Karma rosso sangue by Jean-Christophe Grangé

Karma rosso sangue by Jean-Christophe Grangé

autore:Jean-Christophe Grangé [Grangé, Jean-Christophe]
La lingua: ita
Format: epub
editore: Garzanti
pubblicato: 2024-10-11T22:00:00+00:00


87.

Per semplificare le cose, presero una camera con due letti. Non per fare economia (Mersch non parlava mai di soldi, pagava tutto, dai biglietti d’aereo al soggiorno – indennità di missione?), ma semplicemente perché volevano restare accanto, uniti, in quello spaventoso tuffo nell’ignoto.

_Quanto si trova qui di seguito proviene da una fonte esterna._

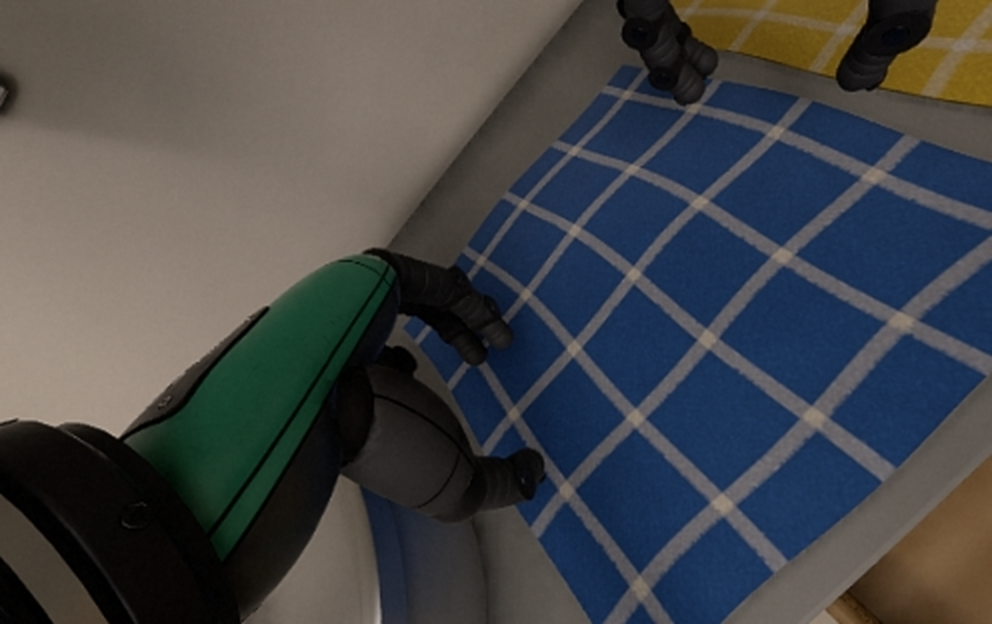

A dispetto dell’aspetto fatiscente, Nicole trovò il loro nido piuttosto accogliente. I letti, con le loro coperte arancione acceso, evocavano la camera di un bambino. Il ventilatore non dava l’idea di funzionare, ma forse era lì soltanto per ricordare l’epoca vittoriana. Mobili di compensato, manifesti turistici alle pareti: quel ridicolo sforzo decorativo era quasi commovente. I soprammobili, le lampade, la sedia, sembrava tutto finto, come una scenografia che non riesce a dare l’illusione del vero.

Nicole entrò nel bagno. Asciugamani macchiati, lavandino scheggiato, cabina doccia nascosta dietro una tenda di plastica tutta strappata, wc grigiastro. Gli scarafaggi dovevano essere un esercito e l’acqua calda un lusso inaccessibile.

Tutto era appiccicoso, umido, ammuffito. Calcutta puzzava di ascelle sudate e alito pesante. Molto bene, molto bene, si disse Nicole, nessun problema… come se quella pervasività del marciume la rassicurasse.

«Andiamo a cena?» propose Mersch.

Lungo Sudder Street, gli alberghi decrepiti si alternavano a negozi di souvenir che rimanevano aperti e illuminati anche di notte, esponendo le loro cianfrusaglie sulla terra battuta.

Alcuni stranieri vagavano nella fanghiglia illuminata da pozzanghere di luce. Nessuno di loro sembrava molto lucido: i visi coperti dai capelli lunghi, i corpi martoriati dalla droga, deambulavano simili a zombie alla ricerca dello sballo, come demoni affamati di carne umana.

Nicole era soddisfatta di essere lì, al capolinea. Quante volte aveva sentito gli hippy parlare dell’India come di un Eldorado, una Xanadu? Quante volte i capelloni dello square du Vert-Galant le avevano decantato le virtù dell’Oriente? Adesso ci era arrivata, vicino a quei ragazzi morenti, naufragati a qualche migliaio di chilometri di distanza.

Trovarono un piccolo ristorante che rispecchiava il colore locale: tavoli traballanti, pavimento di piastrelle scheggiate, pareti di cemento dipinto e, naturalmente, ondate di curry per mettervi appetito…

La luce era assicurata da lampadine che pendevano dal soffitto come teste d’aglio, i ventilatori giravano di sghimbescio, come ruote sbilenche e, quanto ai convitati, era meglio non guardarli. Uomini dal viso nero, senza vita né espressione, che mangiavano con una mano, affondando due dita nel piatto.

Ordinarono alla cieca. Il menù era scritto in hindi o in bengalese, lettere magnifiche, affusolati arabeschi che ricordavano le miniature dei libri d’ore medievali.

Nicole conosceva le regole elementari di sopravvivenza a quelle latitudini. Non bere mai acqua non purificata, a cominciare da quella del rubinetto. Anche il cibo era da prendere con le pinze: molto speziato, avrebbe di certo provocato una diarrea incontenibile.

Ma Nicole moriva di fame e di sete e, nonostante questi avvertimenti, si gettò come Mersch sui piattini colorati e profumati che gli servirono. Assaporò il pollo grigliato rosso come un papavero. Si deliziò con le frittelle di formaggio, che dovevano visibilmente essere state intinte in una sorta di yogurt arricchito con lamelle di cipolla e cocomero. Una combinazione divina, che le andava giù come un nettare.